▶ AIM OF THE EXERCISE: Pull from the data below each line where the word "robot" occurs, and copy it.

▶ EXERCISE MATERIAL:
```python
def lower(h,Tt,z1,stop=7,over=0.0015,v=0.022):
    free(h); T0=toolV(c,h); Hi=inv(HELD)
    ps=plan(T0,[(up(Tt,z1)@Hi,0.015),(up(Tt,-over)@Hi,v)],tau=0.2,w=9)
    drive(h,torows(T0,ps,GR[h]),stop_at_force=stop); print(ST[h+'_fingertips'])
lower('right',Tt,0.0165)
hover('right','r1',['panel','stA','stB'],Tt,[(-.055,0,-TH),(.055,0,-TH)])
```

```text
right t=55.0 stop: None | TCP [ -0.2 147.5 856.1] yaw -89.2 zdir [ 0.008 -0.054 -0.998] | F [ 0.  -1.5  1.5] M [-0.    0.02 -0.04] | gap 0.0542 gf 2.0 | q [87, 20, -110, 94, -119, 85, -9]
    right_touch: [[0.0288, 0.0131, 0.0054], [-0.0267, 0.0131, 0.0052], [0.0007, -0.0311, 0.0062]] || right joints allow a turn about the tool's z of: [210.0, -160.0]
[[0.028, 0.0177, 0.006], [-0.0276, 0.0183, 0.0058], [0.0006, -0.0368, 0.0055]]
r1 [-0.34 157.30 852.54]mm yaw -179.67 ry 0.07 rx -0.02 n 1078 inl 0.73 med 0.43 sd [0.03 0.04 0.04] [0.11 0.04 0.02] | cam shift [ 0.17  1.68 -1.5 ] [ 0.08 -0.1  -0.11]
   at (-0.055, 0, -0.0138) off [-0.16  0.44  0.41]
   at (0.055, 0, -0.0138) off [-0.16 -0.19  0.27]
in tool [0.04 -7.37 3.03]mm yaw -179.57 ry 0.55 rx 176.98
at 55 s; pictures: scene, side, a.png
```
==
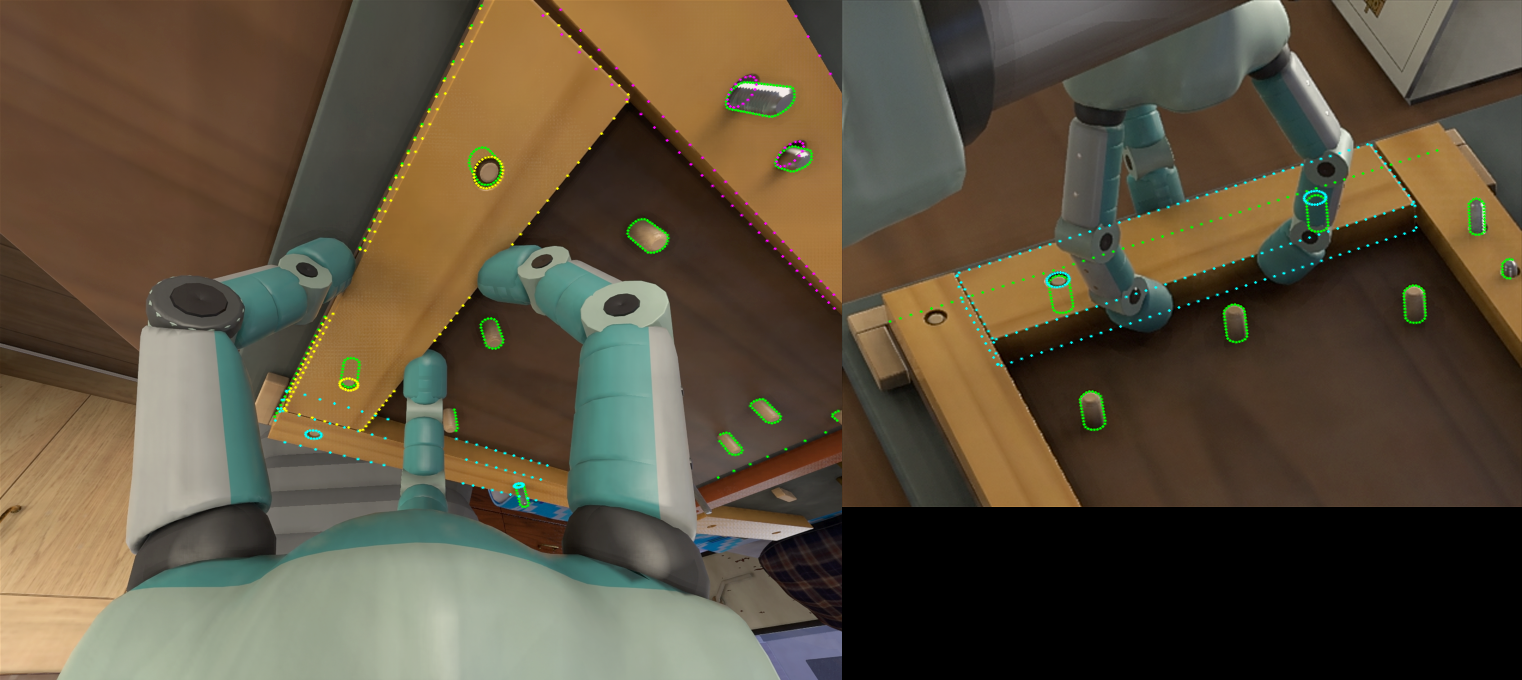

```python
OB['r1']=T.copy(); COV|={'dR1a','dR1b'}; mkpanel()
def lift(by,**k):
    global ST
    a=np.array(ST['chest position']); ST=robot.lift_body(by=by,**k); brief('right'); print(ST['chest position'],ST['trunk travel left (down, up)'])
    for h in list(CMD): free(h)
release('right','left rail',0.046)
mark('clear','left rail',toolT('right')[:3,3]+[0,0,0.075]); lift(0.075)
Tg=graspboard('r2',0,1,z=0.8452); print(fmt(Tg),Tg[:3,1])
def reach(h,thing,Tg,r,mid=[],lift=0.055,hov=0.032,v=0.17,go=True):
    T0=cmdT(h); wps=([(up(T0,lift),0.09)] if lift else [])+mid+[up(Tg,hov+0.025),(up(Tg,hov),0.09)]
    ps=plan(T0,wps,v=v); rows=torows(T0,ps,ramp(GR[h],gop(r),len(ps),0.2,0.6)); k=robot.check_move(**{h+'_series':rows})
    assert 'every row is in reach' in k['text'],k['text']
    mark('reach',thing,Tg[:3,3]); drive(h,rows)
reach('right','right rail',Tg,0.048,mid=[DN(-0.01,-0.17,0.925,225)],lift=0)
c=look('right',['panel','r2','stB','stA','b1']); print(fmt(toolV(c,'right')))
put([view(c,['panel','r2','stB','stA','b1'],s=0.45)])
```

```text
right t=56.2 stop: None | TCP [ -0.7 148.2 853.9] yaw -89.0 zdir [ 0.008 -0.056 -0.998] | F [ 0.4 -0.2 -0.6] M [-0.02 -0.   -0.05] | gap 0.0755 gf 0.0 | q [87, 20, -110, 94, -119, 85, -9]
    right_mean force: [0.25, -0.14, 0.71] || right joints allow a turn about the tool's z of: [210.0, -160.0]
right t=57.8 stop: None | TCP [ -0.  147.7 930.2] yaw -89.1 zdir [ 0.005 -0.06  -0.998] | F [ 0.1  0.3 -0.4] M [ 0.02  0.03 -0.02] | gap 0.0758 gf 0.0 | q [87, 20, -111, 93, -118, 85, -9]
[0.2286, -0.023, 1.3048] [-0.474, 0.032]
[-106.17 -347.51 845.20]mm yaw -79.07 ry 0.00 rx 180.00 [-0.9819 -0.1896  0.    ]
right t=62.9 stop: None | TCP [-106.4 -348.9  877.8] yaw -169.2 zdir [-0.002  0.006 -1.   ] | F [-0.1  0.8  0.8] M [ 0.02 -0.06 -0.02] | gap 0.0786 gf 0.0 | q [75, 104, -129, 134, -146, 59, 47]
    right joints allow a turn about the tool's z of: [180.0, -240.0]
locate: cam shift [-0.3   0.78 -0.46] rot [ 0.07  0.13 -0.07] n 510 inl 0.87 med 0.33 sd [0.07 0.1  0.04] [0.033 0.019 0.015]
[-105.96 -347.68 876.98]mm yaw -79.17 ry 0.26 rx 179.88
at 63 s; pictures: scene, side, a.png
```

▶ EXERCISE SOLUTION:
    a=np.array(ST['chest position']); ST=robot.lift_body(by=by,**k); brief('right'); print(ST['chest position'],ST['trunk travel left (down, up)'])
    ps=plan(T0,wps,v=v); rows=torows(T0,ps,ramp(GR[h],gop(r),len(ps),0.2,0.6)); k=robot.check_move(**{h+'_series':rows})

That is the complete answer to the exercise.